Anthem Blue Cross will delay cancelling 104,000 health insurance policies
by Tracy Seipel, San Jose Mercury News
For the second time in a week, one of the largest insurance companies in California said Tuesday that it will delay canceling tens of thousands of individual health insurance policies until early next year.
Anthem Blue Cross of California will allow 104,000 of its individual policyholders to stay on their current plans through Feb. 28 after the company confirmed it did not give a 90-day notice, required by the state to alert customers that their plans would be canceled, by Dec. 31.
The news comes amid the recent furor over cancellations of millions of such individual policies across the country, many of which don’t comply with the new federal health care law.
But Americans with individual plans were promised by President Barack Obama that if they liked their policy, they could “keep it.”
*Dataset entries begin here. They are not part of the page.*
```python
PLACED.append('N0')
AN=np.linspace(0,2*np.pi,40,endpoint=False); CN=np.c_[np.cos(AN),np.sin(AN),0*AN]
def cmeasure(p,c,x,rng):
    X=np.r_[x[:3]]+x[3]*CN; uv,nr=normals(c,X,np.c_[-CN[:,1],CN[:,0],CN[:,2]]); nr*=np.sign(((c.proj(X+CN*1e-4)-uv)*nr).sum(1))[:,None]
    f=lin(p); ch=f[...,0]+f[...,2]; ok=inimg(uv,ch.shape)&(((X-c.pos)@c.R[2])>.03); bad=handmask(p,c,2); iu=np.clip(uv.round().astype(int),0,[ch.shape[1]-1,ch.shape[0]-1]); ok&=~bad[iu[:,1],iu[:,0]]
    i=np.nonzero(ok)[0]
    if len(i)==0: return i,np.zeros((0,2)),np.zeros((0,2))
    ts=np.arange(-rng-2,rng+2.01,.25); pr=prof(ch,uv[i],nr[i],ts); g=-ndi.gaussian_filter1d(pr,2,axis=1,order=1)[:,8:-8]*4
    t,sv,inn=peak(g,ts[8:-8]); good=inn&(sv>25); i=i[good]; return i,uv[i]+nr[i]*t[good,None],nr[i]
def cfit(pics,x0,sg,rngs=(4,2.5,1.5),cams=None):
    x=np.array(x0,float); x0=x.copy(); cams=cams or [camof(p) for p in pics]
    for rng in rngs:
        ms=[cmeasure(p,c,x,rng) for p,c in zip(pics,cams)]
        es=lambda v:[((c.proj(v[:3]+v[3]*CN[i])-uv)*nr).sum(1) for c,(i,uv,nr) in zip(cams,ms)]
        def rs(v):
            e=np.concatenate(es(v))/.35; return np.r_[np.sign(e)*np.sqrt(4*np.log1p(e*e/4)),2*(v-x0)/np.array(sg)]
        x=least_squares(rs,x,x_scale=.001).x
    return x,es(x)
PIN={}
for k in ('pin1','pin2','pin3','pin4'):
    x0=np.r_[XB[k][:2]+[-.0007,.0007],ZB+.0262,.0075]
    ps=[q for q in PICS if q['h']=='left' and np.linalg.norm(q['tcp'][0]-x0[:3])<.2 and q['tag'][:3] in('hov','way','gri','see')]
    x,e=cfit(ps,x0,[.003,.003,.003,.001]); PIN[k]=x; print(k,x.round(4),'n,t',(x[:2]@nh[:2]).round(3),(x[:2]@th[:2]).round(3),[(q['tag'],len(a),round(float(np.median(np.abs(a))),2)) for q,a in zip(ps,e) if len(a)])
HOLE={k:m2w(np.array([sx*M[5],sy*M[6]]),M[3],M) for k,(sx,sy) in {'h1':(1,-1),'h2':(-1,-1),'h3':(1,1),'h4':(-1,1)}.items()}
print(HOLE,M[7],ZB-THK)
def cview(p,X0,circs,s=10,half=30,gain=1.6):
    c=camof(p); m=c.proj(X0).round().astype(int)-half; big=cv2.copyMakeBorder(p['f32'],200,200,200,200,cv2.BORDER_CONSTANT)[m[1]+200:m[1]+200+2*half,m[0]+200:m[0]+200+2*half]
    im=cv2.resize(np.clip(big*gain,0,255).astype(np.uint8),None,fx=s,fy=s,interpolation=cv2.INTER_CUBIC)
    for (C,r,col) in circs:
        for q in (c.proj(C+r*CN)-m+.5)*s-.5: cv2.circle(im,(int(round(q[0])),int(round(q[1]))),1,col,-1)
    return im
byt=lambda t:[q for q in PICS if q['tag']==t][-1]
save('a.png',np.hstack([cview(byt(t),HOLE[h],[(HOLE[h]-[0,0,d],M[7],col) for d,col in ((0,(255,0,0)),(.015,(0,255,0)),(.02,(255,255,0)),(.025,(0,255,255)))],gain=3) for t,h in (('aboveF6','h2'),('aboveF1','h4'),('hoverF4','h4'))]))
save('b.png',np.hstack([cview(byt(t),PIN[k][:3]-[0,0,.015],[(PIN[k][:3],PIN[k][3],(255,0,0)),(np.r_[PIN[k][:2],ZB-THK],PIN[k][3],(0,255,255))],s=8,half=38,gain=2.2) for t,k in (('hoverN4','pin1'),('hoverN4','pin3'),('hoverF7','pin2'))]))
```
The president last week publicly apologized during a television interview to people “finding themselves in this situation based on assurances they got from me.”
And in an interview published Tuesday, former President Bill Clinton said that Obama should allow Americans to keep their existing health plans, even if that means tweaking the Affordable Care Act, also known as Obamacare.
California Insurance Commissioner Dave Jones, who announced the news about Anthem Blue Cross Tuesday morning, last week forced Blue Shield of California to give its 80,000 individual policy holders a three-month reprieve before canceling their policies. In that case, the company failed to give those customers 180 days notice that it was choosing to be regulated by the state’s Department of Managed Health Care rather than Jones’ Department of Insurance.
Jones reiterated that neither federal or state law requires insurance companies to cancel these policies by Dec. 31, something he said he’s consistently opposed. Jones urged other insurance companies in the state to extend their individual policy holders’ plans until at least March 31, and preferably until the end of 2014, as small businesses have been allowed to do.